There’s not much to analyze in this one. The Bears are a much better football team and while the Jaguars aren’t exactly going to lie down and let the Bears walk all over them, there’s little they can do to put up a fight. A bad team with a decent pass rush can give the Bears a game most days because of the Bears’ offensive line woes, but the Jaguars don’t even have a pass rush. A team with a bad defense but a good offense can give the Bears a game most days because they can compete in a shootout. But the Jaguars have the worst-ranked offense in the NFL. A team with a stout defense but a struggling offense can … okay, you get the idea.

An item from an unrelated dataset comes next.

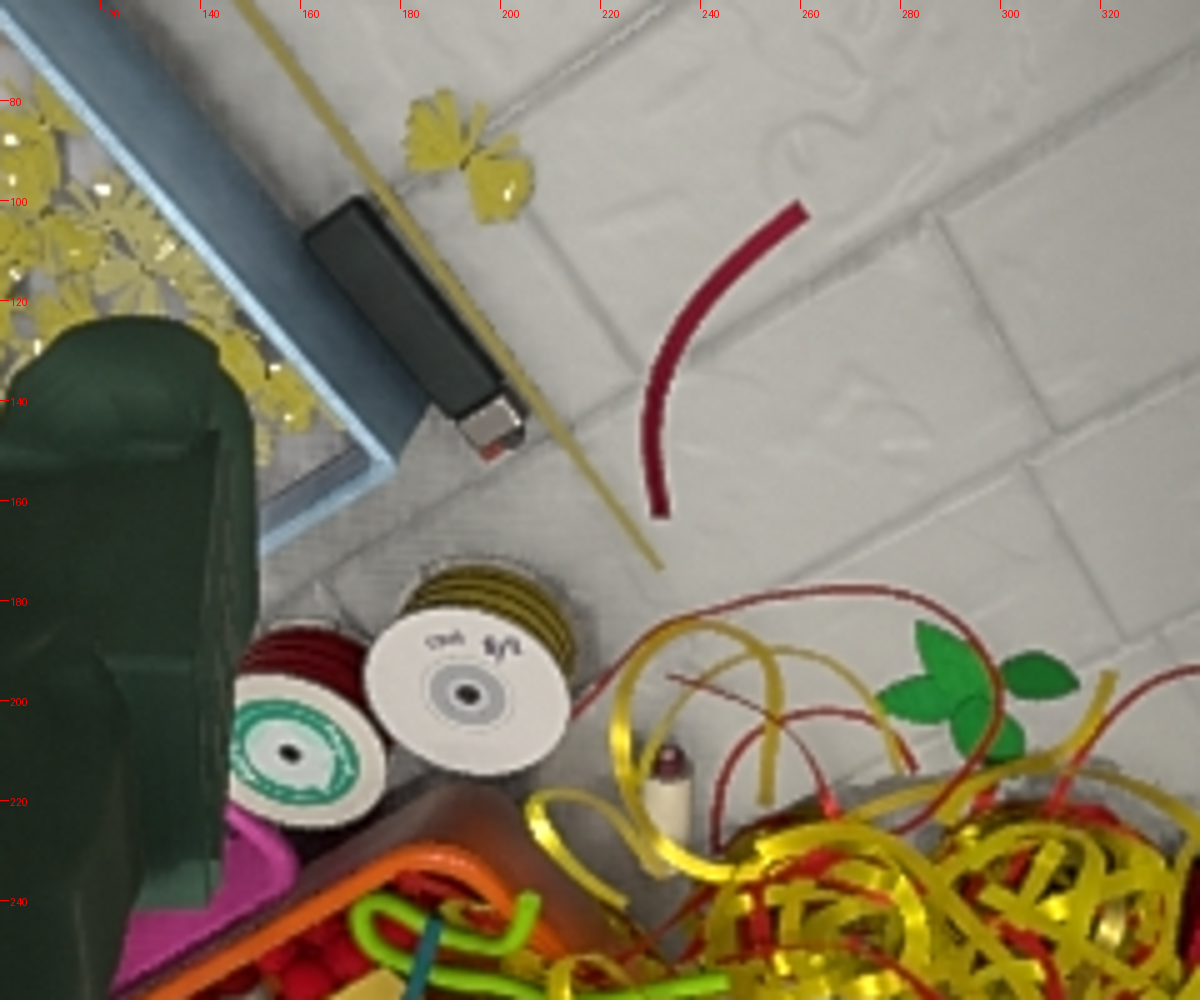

The Jaguars are not equipped to handle the Bears on either side of the ball. Jacksonville had to open an additional section of seating for this game because of the high demand for tickets. With a 1-3 football team located in Jacksonville, Florida, I assure you it’s not because they’re excited to see the Jaguars. Bears fans always travel well and they made their voices heard down in Arlington, Texas, on Monday against the Cowboys. Cameras even caught Brian Urlacher on the sideline mouthing, “Wow! Wow!” when the chants of “Let’s go Bears!” were clearly heard throughout the stadium. While no road stadium will ever truly feel like a home game, this one will be as neutral a site as they get. The Bears beat the Cowboys for many reasons last week, but one of which was how well coached and prepared they were to play. Lovie Smith has his guys feeling confident and yet still hungry to prove something. First-year offensive coordinator Mike Tice is getting better with his play calling each week, and defensive coordinator Rod Marinelli has his boys playing exactly the kind of attacking, takeaway defense that Smith brought to town back in 2004. It’s time for the Bears to pick up their fourth victory of the season in convincing fashion and head into their bye week on top of the NFC North.